I’ll be too busy helping Father to pine for her, either, she told herself firmly. We have both started new lives. Yet she was already looking forward to Nimelle’s first letter.

The wagon was now travelling along a long, flat road shrouded in the gloom of dusk. Now and then walled enclosures appeared, bringing back memories of the typical Sachakan mansions, with their endless sprawl of curved walls coated in white render.

She also noticed the slaves working in the fields. She felt slightly discomforted whenever she saw them. Too many years in Elyne had taught her an aversion to slavery, yet she could also remember adoring the slaves who had looked after and indulged her as a child.

I’m sure life is a lot better for a house slave than a field slave, she told herself. But as Mother said, “slavery is slavery’. She had hated it, and Stara knew it was part of the reason her parents had parted and her mother had returned to Elyne.

There were other reasons, Stara knew. Some she had been told, some she had worked out herself. Her mother had run away from her family in order to marry the man she loved, then discovered that he was a different person at home from the one he’d been in Elyne. He needed to be, she had explained to Stara. You have to be tough and cruel to survive Sachakan politics and make slaves obey you. Yet she couldn’t bear to see the effect it had on him. Eventually he had allowed her to return to Elyne. A harder man would have made her stay, she had admitted. Or kept both of their children.

The man who visited them every year had always been the same: loving and generous. Stara had watched him carefully, looking for some hidden monster, but never saw it.

Perhaps because he never had to whip a slave when he was in Elyne.

Her brother, Ikaro, had visited Elyne a few times.

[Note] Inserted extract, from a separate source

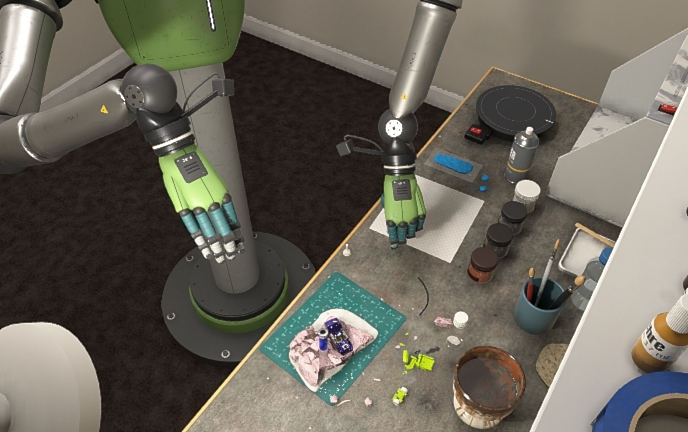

Younger than Stara by three years, he had always been reserved to the point of being rude. She had admitted to her mother years before that she was jealous of him for being the one who stayed behind, but also felt sorry for him for growing up without his mother. But when she had expressed the latter to him during one visit, he’d sneeringly told her it didn’t matter as much for a man to grow up without women around, as they weren’t as important as men.

She lost a lot of respect for him that day. The expectation that he would feel the same way about her as he did about other women, especially in regard to her value in the trade, soured the anticipation and excitement of finally reaching her destination. But she was determined not to let him spoil her new life.

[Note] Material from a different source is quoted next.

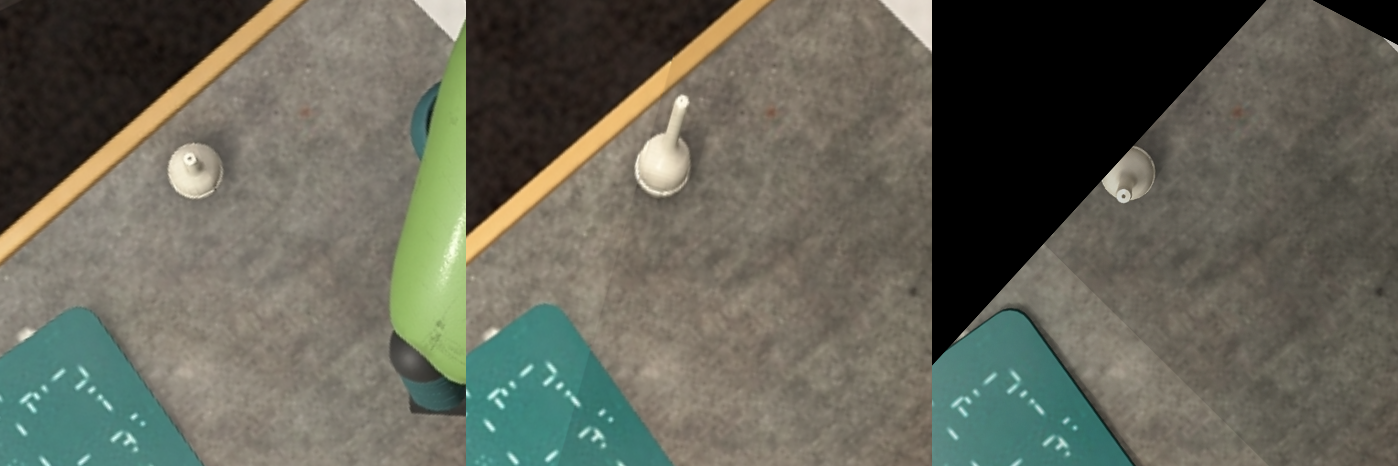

The fields between the mansions on either side had been shrinking, and now they disappeared entirely, to be replaced by unending walls broken by the occasional broad alleyway. The wagoners’ cheerful whistling had stopped and their expressions were alert and unsmiling. Slaves hurried back and forth along the road, their eyes downcast. The only light now came from the wagoners’ lamps and those carried by slaves, or the glow of hidden light sources on the other sides of the walls. Stara felt both excitement and disappointment as she realised they had entered the city, and it wasn’t anything like she’d expected. Unlike Capia, Elyne’s capital, the buildings didn’t spread themselves around a great harbour in a glittering display. Instead they hid behind walls in an unending, secretive sprawl.

The wagon slowed as they approached a large wooden gate and Stara’s heart skipped a beat as she realised this must be her father’s mansion. The vehicle stopped and the head wagoner called out. No answer came, but there was a clunk, and then the gates began to swing open, revealing a wide paved courtyard lit by several lamps. The walls around her were white, broken only by doors and the ends of dark wooden beams. Stara’s heart was beating fast. As the wagon moved inside her eyes searched the courtyard for her father, but all the people she saw were strangers.

When the vehicle stopped they threw themselves to the ground. Looking around, she realised that all their heads bowed toward her, and all their feet pointed away, so that bodies radiated away from her in all directions.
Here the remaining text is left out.